Books of Note

Practical Common
LispThe best intro to start your journey. Excellent coverage of CLOS.

ANSI Common
LispAnother great starting point with a different focus.

Paradigms of Artificial Intelligence
ProgrammingA superb set of Lisp examples. Not just for the AI crowd.

Tuesday, December 27, 2005

Socket API Analysis 

This is going slower than I would have liked, but I have a start on a paper proposing a sockets API. Right now, the paper simply analyzes the current sockets APIs of a few CL implementations. There is a "to be written" section where the eventual proposed API will go. I have a start on that, too, but I held it back because I wrote a lot of it half-asleep on the plane back from NYC a couple weeks ago, and I know there are a bunch of blunders in it. The rest of it seems sane enough to start spreading around, however. If anybody has any feedback, please shoot it to me at dave at findinglisp.
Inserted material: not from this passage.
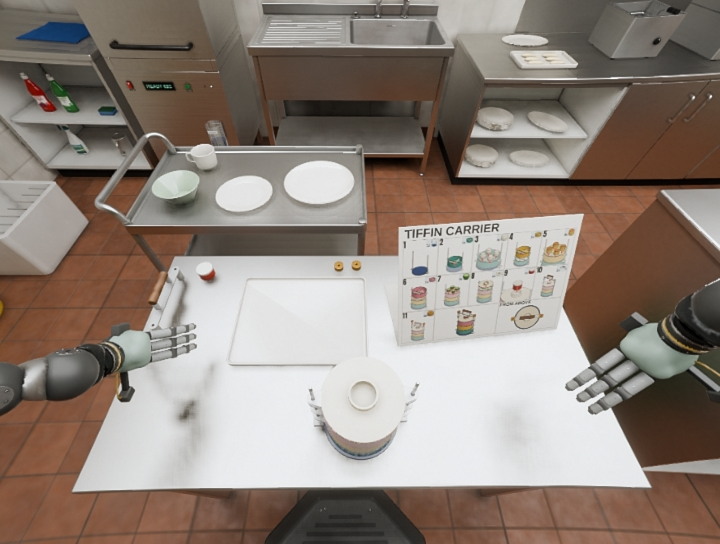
Thanks to Thom Goodsell and Iban Hatchondo for their comments.

Merry Christmas!


Comments:


Thanks for the well-written and thorough summary of CL socket issues. You seem to have covered everything, including the importance of looking beyond blocking threads. I'm looking forward to API.
 


What a nice little Christmas present. Strictly speaking, SSL is beyond the scope of this document, but it is an important protocol, and the Java folks kind of stumbled with the initial implementations -- until recently, you could use SSL or java.nio, but not both. Any thoughts on how SSL would work with this framework? Would SSL have to be pure lisp, or use FFI?
 


Important work, thanks for doing that. A couple of immediate comments:

You can do non-blocking sockets in SBCL; see this post.

There's a couple of links to posts by Tridge here that give some detail on common misconceptions about threads (conclusion: threads suck for virtually everything).

Cheers,
Steve
 


Threads only suck if you have alternatives for multiprocessing, but lisp doesn't have an equivalent to the 'select()' feature that C provides for changing contexts, so I don't really see any other way for lisp to walk and chew bubblegum.
 


fred: Lisp doesn't have an equivalent for select(), true, but nor does it have an equivalent for connect() or accept(), which I suggest is kind of the point of the exercise ;-)
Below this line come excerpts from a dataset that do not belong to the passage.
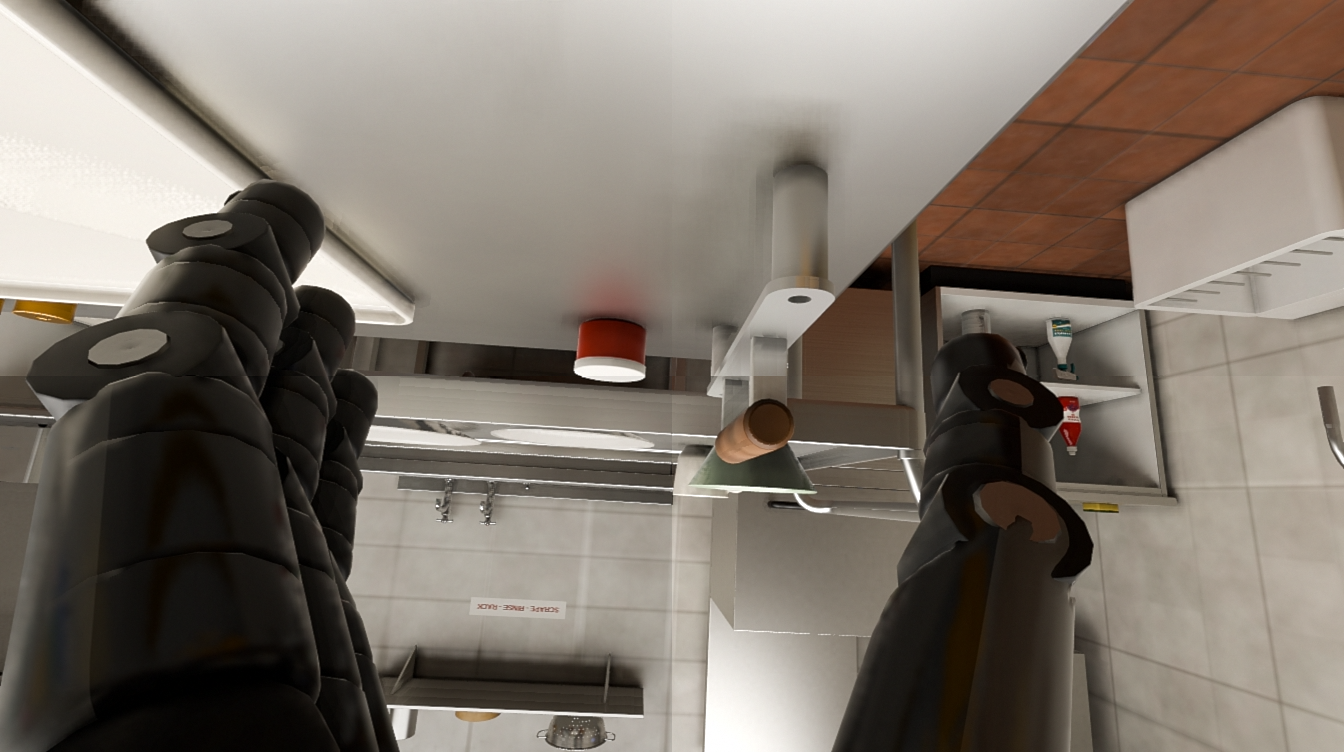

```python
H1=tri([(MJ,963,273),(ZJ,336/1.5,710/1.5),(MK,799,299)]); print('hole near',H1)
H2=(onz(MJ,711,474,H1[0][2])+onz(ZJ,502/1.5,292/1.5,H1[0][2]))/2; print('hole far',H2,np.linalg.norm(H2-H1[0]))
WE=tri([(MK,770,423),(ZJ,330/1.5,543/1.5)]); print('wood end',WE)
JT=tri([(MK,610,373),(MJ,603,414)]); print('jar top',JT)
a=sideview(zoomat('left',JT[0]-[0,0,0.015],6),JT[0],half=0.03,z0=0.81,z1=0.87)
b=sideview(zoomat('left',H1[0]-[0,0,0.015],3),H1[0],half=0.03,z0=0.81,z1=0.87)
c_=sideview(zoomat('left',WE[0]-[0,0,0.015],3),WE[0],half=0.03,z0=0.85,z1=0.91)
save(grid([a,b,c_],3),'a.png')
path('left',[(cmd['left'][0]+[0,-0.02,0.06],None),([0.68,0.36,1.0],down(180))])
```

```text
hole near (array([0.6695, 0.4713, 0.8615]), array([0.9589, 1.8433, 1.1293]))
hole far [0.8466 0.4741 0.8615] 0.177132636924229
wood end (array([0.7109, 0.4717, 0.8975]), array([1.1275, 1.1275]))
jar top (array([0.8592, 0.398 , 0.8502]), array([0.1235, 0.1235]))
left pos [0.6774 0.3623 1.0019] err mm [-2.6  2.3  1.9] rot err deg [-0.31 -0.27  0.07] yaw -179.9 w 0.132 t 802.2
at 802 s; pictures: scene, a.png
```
Incidentally, SBCL's choice to represent IP addresses as octet vectors is probably the primary reason it has no ipv6 support. At least, as original author of SB-BSD-SOCKETS, the choice of an address representation was always the first thing I got hung up on when trying to add IPv6.

Well, that plus "there are no interesting services that require IPv6", but that's just a chicken/egg thing and shouldn't be a bar to doing it for fun.
 


Dan, agreed on IPv6 and address representations, but I really like the vector (or list) of decimal values for IPv4. That makes it so much easier to deal with at the REPL. Most of the other implementations use a single 32-bit integer which makes it more difficult to figure out what's going on.
 


Is it natural that I have no idea what any of this means? Yes, it's just a reminder that there are still a ton of things that I have to learn.
 


API, the essence, the meaning, the superfluous mind warp that takes us all for the pc whores that we are not. Delight me, oh tease my buttons, but never accuse me of being the ludite!
 


Miles, it is the natural order of things,,,,,you have obviously been out a little more than some of the contributors. Sockets with interger combos, what next? Socket for rockets perchance? An ingenue of the highest order my son,,,,let it flow...
 


Fred: fork() is quite popular in certain circles :)

Another problem with threads is when you need communication between the threads themselves, not just the outside world. This requires some sort of multiplexing (the thread waiting on the socket and a pipe/mutex/whatever). If each thread is largely autonomous then why not use fork()? The only explanation I can think of is "memory", but that's a very poor trade-off on modern computers.
 


I don't think fork() is viable for Lisp's like SBCL and CMU that over commit memory (top reports SBCL's using 800MB right now). Maybe for clisp with it's smaller memory footprint... But that sort of makes it impractical as a cross-implementation strategy.
 


Fred: To quote the Moaning Goat Meter FAQ, "Here's a nickel. Go buy more memory." ;)

Actually, it's not as bad as it looks. Overcommitted memory is virtual, the resident is more important; I get about ~25M. However, fork will use copy-on-write pages, so most of this memory *should* be shared between the processes ('top' suggests about 14M is shared immediately after fork). This will degrade over time, but if your forked process is short-lived then this doesn't matter.

It will matter for longer-lived processes though, so yes, a lighter-weight runtime is useful in those cases. ECL gives me an RSS of ~9M, with a shared component of 4-6M, and it has a much more permissive license that Clisp. I personally think ECL doesn't get enough attention in the lisp world.